PSCU, the credit union service organization (CUSO), is teaming up with FICO Customer Communications Services (CCS) to develop a fraud alert tool for credit unions (CUs), PSCU said in a statement on Wednesday (Oct. 28).
In the event of possible fraud, members are alerted quickly and securely using their preferred method of communication.
Transactions processed when a card is not present (CNP) have become commonplace since the coronavirus took hold in March. These types of transactions can attract fraudulent activity that is fast and sophisticated.
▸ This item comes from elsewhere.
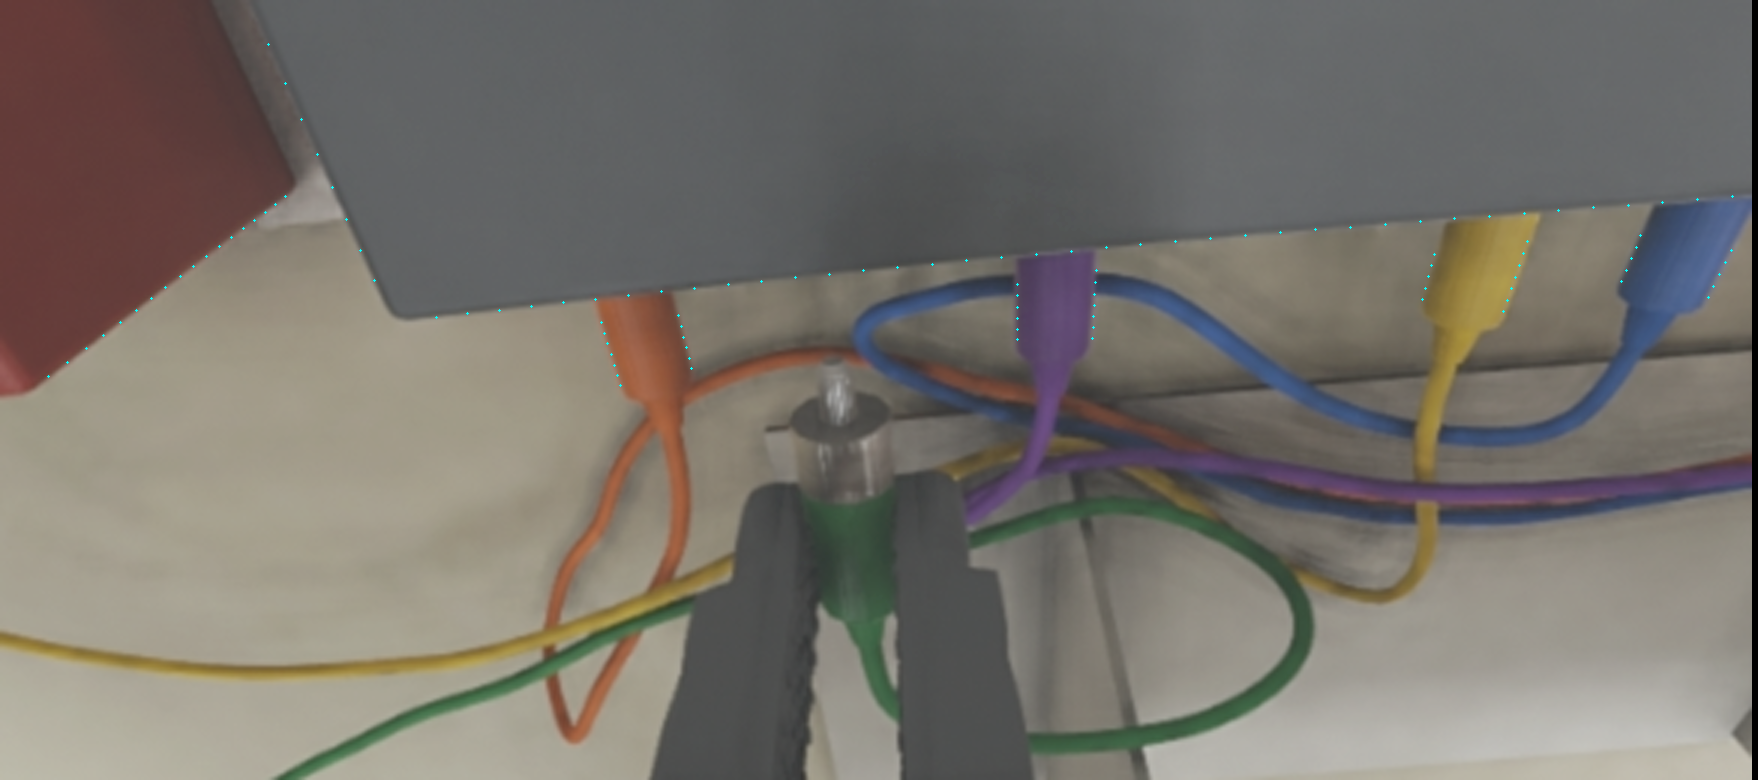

To address the issue, PSCU’s credit unions are seeking additional solutions to quickly contact members while also allowing for an increased measure of security.
“PSCU is committed to providing our credit unions and their members with state-of-the-art technology and seamless experiences that meet their evolving needs and expectations,” said Jack Lynch, senior vice president and chief risk officer at PSCU and president of CU Recovery.
Lynch added that by collaborating with FICO CCS, PSCU can “continue providing innovative fraud detection services” in a manner that makes sense for individual CUs’ needs.
PSCU said some of the perks of working with FICO CCS include in-checkout message delivery, alert customization and increased security.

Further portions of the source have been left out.